The OCapN group is comprised of many organizations such as Spritely and Agoric as well as many independent experts and interested parties. The group’s goal is to come to consensus on draft documents which define the protocols within OCapN.

If you’re interested in joining the group and helping the standardization effort, or you just want to take a look at our work, please find more info at ocapn.org

Milestone 3: Three draft specifications

Part of the standardization effort is to have documents the OCapN group can develop as the group meets consensus. The initial draft specifications are based on the Goblins’ implementations of OCapN, The OCapN protocol is split into three documents:

  • CapTP: covers the majority of the protocol including message sending, promises, promise pipelining, third-party handoffs.
  • Netlayers: describes how new netlayer types should be defined and documents the ones currently in use, such as the Tor Onion Services Netlayer. Netlayers are an abstraction for different transport protocols which CapTP uses to communicate on, this is because OCapN is designed to be agnostic to the specific protocol CapTP runs on. While Goblins so far has largely used Tor, as it provides strong anonymity, other protocols, such as libp2p, IBC or carrier pigeons with little flash drives could be used.
  • Locators: defines how representations of nodes (machines) on the network and specific objects are encoded. The node identity specifications include both in-band and out-of-band, string-like representations, both of which are needed in order to bootstrap new connections and to share references within established connections.

As the OCapN group progresses these standardization efforts, we’ll continue to update these documents; and on Spritely’s end, our Goblins OCapN implementation.

Milestone 4: Test suite

One of the main goals of the OCapN standardization effort is to develop an open standard with many implementations.
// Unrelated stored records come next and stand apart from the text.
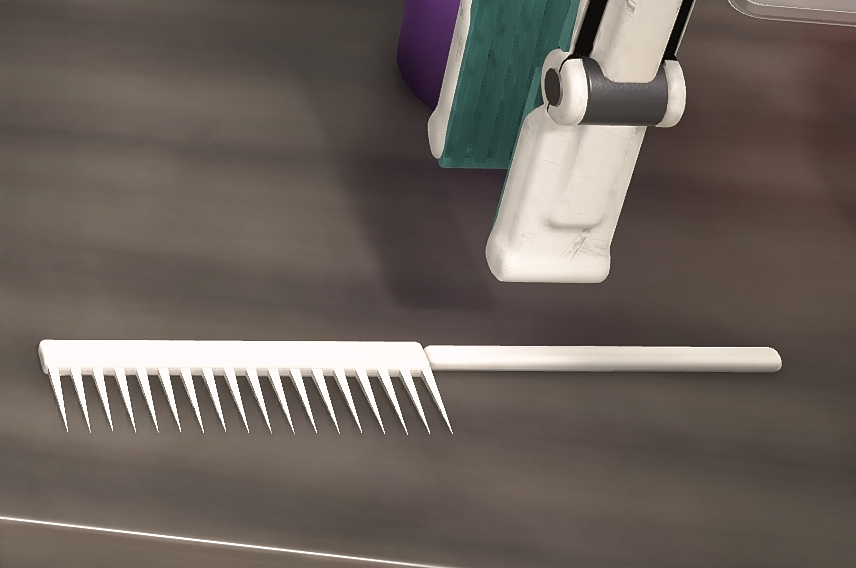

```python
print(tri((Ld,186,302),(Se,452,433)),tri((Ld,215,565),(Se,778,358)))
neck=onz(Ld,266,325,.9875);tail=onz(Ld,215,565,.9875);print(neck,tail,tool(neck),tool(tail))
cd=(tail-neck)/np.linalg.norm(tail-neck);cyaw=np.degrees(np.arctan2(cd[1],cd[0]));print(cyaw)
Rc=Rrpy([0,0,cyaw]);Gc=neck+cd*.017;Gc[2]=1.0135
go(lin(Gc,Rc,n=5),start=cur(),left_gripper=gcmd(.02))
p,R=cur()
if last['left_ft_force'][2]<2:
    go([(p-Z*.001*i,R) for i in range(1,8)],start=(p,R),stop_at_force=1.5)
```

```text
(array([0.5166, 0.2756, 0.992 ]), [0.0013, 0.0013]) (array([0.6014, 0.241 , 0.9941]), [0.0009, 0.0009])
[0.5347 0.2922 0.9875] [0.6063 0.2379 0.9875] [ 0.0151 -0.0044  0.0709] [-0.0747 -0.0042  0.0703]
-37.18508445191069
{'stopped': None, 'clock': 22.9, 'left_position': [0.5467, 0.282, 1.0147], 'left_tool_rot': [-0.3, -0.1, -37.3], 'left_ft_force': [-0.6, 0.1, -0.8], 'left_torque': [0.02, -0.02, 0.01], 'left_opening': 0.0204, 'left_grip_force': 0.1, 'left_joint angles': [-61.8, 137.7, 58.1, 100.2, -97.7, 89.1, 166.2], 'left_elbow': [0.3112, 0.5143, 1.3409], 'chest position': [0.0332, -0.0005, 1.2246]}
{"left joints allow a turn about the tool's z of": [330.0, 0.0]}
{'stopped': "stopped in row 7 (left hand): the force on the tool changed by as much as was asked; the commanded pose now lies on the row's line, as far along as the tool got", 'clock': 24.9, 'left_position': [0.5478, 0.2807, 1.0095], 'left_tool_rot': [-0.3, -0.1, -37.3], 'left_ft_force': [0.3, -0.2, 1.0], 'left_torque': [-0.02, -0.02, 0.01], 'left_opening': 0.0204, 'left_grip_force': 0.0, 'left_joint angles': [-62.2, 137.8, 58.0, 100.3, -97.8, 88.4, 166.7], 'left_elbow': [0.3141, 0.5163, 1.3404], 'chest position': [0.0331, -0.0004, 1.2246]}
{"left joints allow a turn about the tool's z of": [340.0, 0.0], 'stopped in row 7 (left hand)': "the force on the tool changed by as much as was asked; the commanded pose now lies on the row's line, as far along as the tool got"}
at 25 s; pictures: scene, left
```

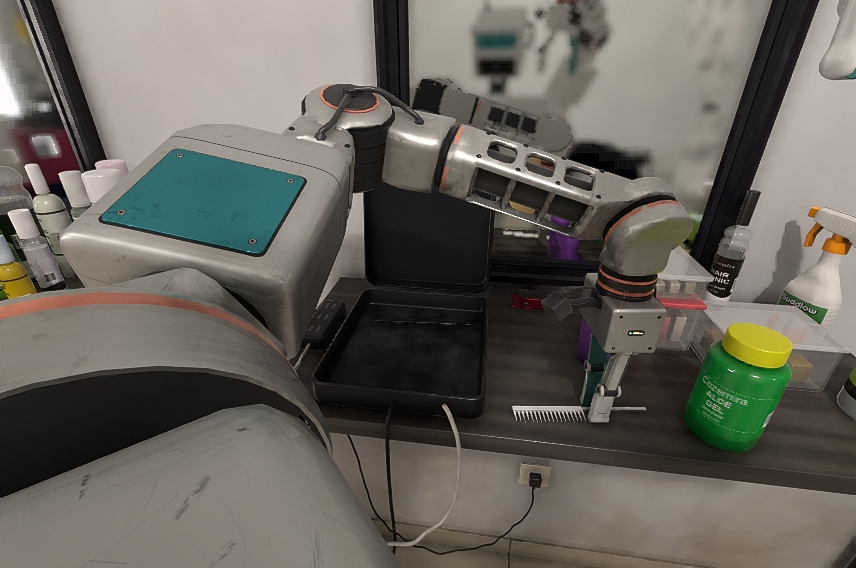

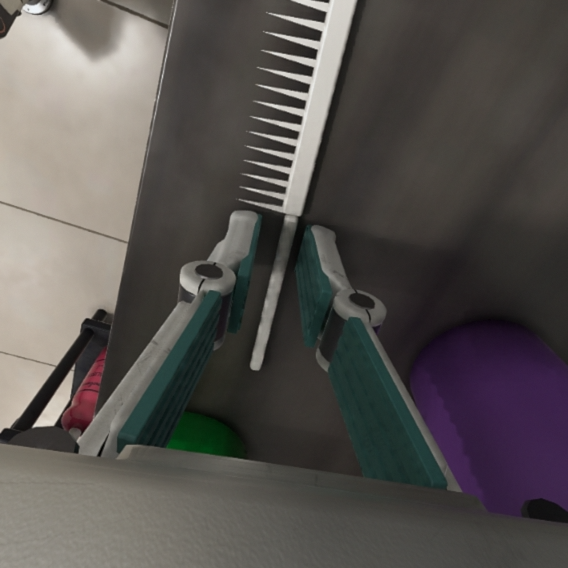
To ensure all of them interoperate as expected, the OCapN test suite verifies that a given implementation has correctly implemented the protocol according to spec.
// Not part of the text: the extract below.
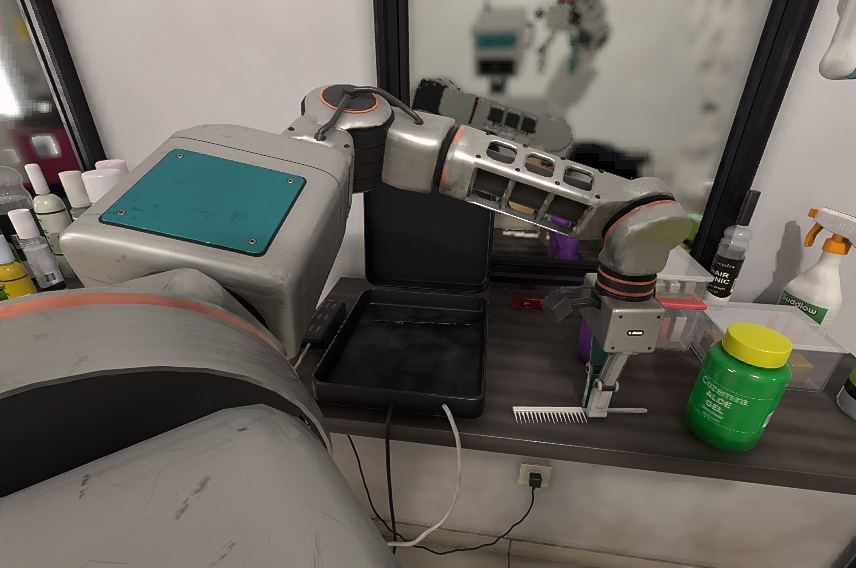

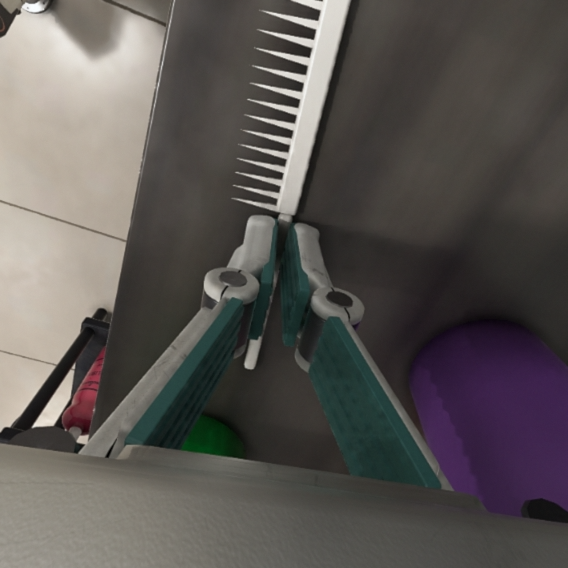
Excitingly, this test suite has already been put to use: Alexander Bondarenko’s Haskell implementation of OCapN has been built against and passes the OCapN test suite!

Milestone 5: Both goblins implementations pass test suite

Perhaps it goes without saying, but Spritely’s Racket and Guile Goblins’ OCapN implementations should also both pass the test suite. This may seem simple because the specification documents, and therefore the test suite itself, were written based on our Goblins’ OCapN implementations. However the standard drafts continued to change, and the test suite along with it, necessitating appropriate updates to Goblins in the process. In addition, we found and fixed a few bugs thanks to the new suite.

As of today, both implementations pass the test suite! :tada:

Where next?

While we’ve gotten a lot done during the last 12 months, we still have a ways to go on the road to having an OCapN standard. The higher level work of solidifying a shared set of definitions for OCapN will be done as a community as the OCapN group refines the documents until we reach a foundational consensus.

Once we’ve agreed upon the first version of the specification documents, with the test suite and Goblins implementations following in lockstep, we plan to bring these documents to a standards body such as IETF or W3C.

We also hope these documents and tools will empower more people to develop OCapN libraries, tools, and implementations, and grow a rich ecosystem so that more secure, distributed applications and games can be easily developed which put the users freedom and privacy first.

Acknowledgments

This work was funded through the NGI Assure Fund, a fund established by NLnet with financial support from the European Commission’s Next Generation Internet program. We want to say a big thanks for supporting this work and enabling us to do this important work.